When it is time for his parole hearing, he is surprised to find out his father is sitting on the board. John is also surprised that the hardened criminal, Bat Williams, and his son Bob are one and the same. John is leaning to voting not to parole, but Williams threatens him with letting the scandal about him becoming public knowledge. This would ruin Mildred's upcoming wedding. John relents and votes for parole, but not until he gets Williams word that he will leave the country once released. Instead of fleeing the country, he returns to Barlow, where he plans on robbing the payroll of Lettie's father's company. However, Detective Daniels follows Williams to the company at night, where he interrupts Williams in the process of the robbery. Williams turns the tables on Daniels and is about to shoot him, when John shows up. He had suspected his son might be up to something and had also followed him that night. To prevent his son from shooting Daniels, he is forced to shoot Williams himself. Daniels takes Williams away, so John won't have to see his son die. John keeps the secret of Bob's life and death hidden from the rest of the family.

==Cast==
- Lewis Stone as John Webster
- James Gleason as Daniels
- Bruce Cabot as Bat Williams, alias of Bob Webster
- Louise Latimer as Letty Graves
- Betty Grable as Mildred Webster
- Grace Bradley as Grace Forbes
- Nella Walker as Helen Webster
- Frank M. Thomas as Attorney Pierce
- Harry Jans as Vic
- John Arledge as Walter
- Frank Jenks as Pete
- Maxine Jennings as Nellie
- Gordon Jones as Joe
- Addison Randall as Al - Henchman

(cast list as per AFI database)

==Production==
In April 1936 it was announced that Don't Turn 'Em Loose was scheduled to begin production on May 15, with Robert Sisk as the supervising producer. That same month RKO announced that it had assigned Ben Stoloff to direct, based on the original story by Ferdinand Reyher. Production was delayed, and filming eventually began on June 15. Several of the cast were made known in the first week of July, after production had already begun. Bruce Cabot was given the lead role of Bob Webster, while Lewis Stone was loaned by MGM for the other lead, that of his father, John Webster. At the same time, Harry Jans and Maxine Jennings were also announced as part of the cast, as well as Arthur Hoyt and Fern Emmett, although the American Film Institute did not confirm the latter two actually appeared in the film. However, Hoyt and Emmett do appear in cast lists from contemporaneous sources such as Photoplay and Variety. On July 15, Grace Bradley's involvement in the film was revealed.
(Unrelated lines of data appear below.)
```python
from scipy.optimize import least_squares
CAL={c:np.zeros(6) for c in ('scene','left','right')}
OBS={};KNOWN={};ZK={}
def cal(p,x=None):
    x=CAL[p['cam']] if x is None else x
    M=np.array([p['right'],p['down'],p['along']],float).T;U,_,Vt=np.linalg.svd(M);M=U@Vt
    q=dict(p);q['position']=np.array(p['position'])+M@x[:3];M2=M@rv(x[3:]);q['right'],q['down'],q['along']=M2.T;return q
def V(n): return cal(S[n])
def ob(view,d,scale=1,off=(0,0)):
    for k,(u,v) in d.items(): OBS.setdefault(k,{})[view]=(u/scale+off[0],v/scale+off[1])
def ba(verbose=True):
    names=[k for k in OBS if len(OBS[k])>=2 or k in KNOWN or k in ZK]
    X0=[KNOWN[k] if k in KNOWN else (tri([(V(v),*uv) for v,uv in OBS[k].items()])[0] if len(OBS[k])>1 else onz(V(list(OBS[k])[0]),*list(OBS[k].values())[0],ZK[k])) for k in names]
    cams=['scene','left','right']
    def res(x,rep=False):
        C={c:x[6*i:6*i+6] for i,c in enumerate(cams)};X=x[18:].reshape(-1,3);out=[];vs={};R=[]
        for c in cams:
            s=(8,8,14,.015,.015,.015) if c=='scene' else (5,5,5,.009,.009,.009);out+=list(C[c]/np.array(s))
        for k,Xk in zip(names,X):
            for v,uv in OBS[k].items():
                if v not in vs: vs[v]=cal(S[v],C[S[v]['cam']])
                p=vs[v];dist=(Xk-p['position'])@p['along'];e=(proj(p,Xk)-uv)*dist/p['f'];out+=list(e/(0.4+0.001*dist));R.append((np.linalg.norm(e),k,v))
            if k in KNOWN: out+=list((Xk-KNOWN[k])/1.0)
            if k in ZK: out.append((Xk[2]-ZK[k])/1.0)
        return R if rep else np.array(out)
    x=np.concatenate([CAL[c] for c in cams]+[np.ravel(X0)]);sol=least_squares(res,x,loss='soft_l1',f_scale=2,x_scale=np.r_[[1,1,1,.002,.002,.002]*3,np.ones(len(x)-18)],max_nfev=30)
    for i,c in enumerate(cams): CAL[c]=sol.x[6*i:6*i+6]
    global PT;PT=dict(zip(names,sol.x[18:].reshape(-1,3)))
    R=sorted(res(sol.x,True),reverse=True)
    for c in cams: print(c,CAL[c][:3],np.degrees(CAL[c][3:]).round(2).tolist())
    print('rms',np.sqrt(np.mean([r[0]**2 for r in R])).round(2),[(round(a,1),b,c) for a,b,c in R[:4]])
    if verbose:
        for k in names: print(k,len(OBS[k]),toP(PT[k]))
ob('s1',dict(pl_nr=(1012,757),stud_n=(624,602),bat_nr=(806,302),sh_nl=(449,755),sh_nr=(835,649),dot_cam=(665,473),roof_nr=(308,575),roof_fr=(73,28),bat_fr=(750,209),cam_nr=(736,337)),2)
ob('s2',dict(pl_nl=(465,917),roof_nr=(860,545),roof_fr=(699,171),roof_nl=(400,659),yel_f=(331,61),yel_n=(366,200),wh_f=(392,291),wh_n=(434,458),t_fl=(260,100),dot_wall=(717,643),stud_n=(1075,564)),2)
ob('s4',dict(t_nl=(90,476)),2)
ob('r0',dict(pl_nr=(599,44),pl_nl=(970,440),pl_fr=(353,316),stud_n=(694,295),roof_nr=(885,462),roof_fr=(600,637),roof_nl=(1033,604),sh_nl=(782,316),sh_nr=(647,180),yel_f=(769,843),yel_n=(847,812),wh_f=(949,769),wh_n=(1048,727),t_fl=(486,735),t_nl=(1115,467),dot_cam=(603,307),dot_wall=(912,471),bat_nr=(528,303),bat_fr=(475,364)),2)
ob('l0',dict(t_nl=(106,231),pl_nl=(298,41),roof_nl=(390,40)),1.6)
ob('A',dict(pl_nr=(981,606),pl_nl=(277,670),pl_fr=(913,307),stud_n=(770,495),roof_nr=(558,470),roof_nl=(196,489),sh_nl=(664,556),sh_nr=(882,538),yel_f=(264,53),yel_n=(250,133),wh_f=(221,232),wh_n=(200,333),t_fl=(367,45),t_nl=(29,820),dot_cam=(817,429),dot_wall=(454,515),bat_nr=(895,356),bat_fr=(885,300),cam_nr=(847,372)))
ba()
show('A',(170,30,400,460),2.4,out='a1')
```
On the same day, it was also announced that John Arledge had been added to the cast, and in the same announcement it was also learned that James Gleason, Betty Grable, Louise Latimer, and Gordon Jones were also members of the production. The Film Daily announced on July 29 that Carol Nye, who was an editor for the Los Angeles Times, covering the radio industry, would be appearing in the film in a small role, although he does not appear in AFI's cast list. The film was in production during June and July 1936. It was originally scheduled for release on September 25, but was released a week earlier, on September 18. Its release in Ohio was held up due to the Ohio Board of Censors. Initially, the film underwent significant edits, where every murder scene was excised from the picture. However, by the end of September, a court ordered the removed segments returned to film, and after some slight edits, it was released in Ohio in early October. The National Legion of Decency did not approve the film for general audiences, instead approving it only for adults, categorizing it "A-2".

==Reception==
Harrison's Reports gave the film a positive review, enjoying the constant suspense and drama, which was unrelieved by any comedy. They called Don't Turn 'Em Loose a "forceful melodrama," and said it was a powerful commentary serving "...as an indictment against the inadequate parole system that now exists [then existed]." The Film Daily also enjoyed the suspense, adding that the picture was also full of action. The said it was full of surprises and called it a "strong gangster picture." The Motion Picture Herald enjoyed the performances of the cast, calling Cabot's portrayal "outstanding," and also singling out James Gleason and Lewis Stone.